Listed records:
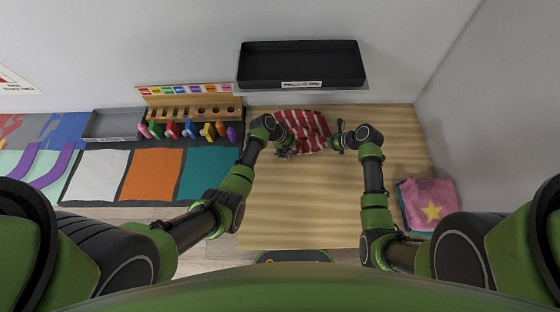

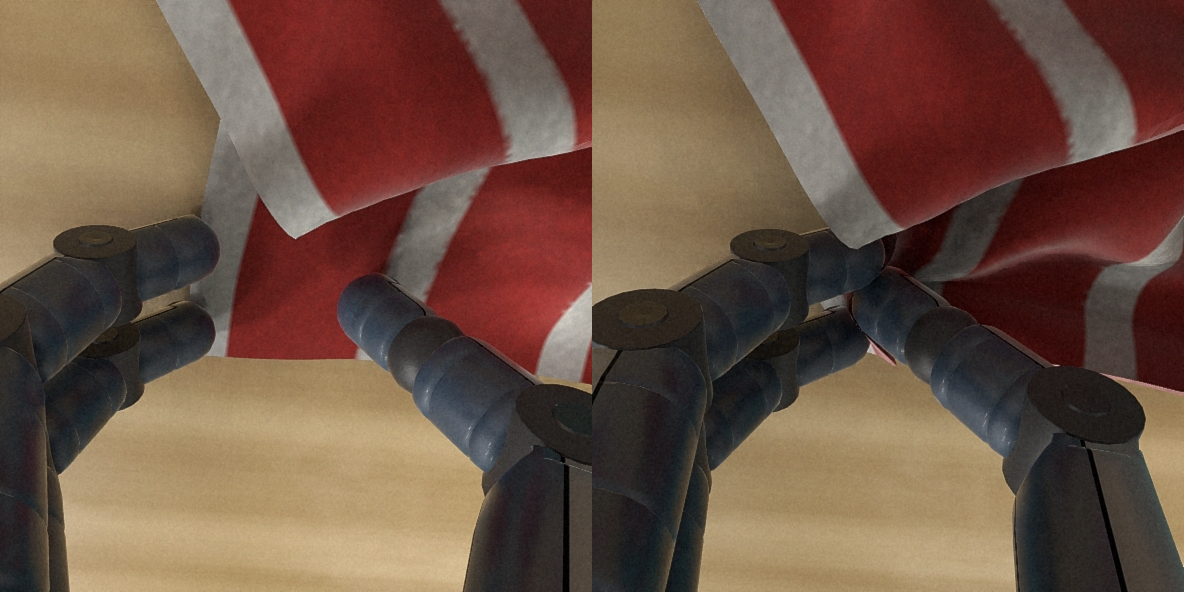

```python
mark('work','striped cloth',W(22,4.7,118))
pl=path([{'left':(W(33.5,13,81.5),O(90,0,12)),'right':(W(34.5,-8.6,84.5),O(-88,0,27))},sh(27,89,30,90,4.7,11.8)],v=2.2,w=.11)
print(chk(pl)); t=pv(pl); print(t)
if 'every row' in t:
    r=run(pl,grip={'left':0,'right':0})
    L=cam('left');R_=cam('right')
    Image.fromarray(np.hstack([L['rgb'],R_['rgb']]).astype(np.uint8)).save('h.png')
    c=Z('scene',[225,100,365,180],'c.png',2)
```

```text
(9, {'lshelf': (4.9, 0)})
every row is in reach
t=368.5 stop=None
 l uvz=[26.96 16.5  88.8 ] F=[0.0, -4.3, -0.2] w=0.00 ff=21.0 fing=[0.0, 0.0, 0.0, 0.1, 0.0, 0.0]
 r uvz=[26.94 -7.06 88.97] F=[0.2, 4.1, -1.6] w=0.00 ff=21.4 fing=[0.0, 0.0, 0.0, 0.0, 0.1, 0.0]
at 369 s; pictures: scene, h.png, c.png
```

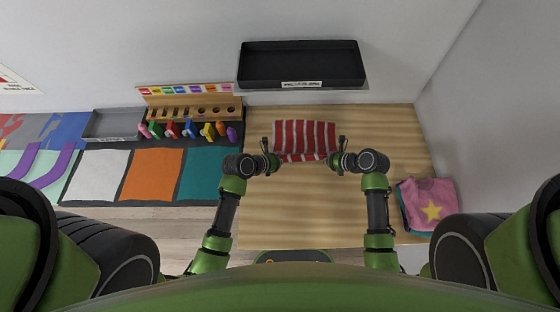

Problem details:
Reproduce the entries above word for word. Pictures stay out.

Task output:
```python
mark('work','striped cloth',W(22,4.7,118))
pl=path([{'left':(W(33.5,13,81.5),O(90,0,12)),'right':(W(34.5,-8.6,84.5),O(-88,0,27))},sh(27,89,30,90,4.7,11.8)],v=2.2,w=.11)
print(chk(pl)); t=pv(pl); print(t)
if 'every row' in t:
    r=run(pl,grip={'left':0,'right':0})
    L=cam('left');R_=cam('right')
    Image.fromarray(np.hstack([L['rgb'],R_['rgb']]).astype(np.uint8)).save('h.png')
    c=Z('scene',[225,100,365,180],'c.png',2)
```

```text
(9, {'lshelf': (4.9, 0)})
every row is in reach
t=368.5 stop=None
 l uvz=[26.96 16.5  88.8 ] F=[0.0, -4.3, -0.2] w=0.00 ff=21.0 fing=[0.0, 0.0, 0.0, 0.1, 0.0, 0.0]
 r uvz=[26.94 -7.06 88.97] F=[0.2, 4.1, -1.6] w=0.00 ff=21.4 fing=[0.0, 0.0, 0.0, 0.0, 0.1, 0.0]
at 369 s; pictures: scene, h.png, c.png
```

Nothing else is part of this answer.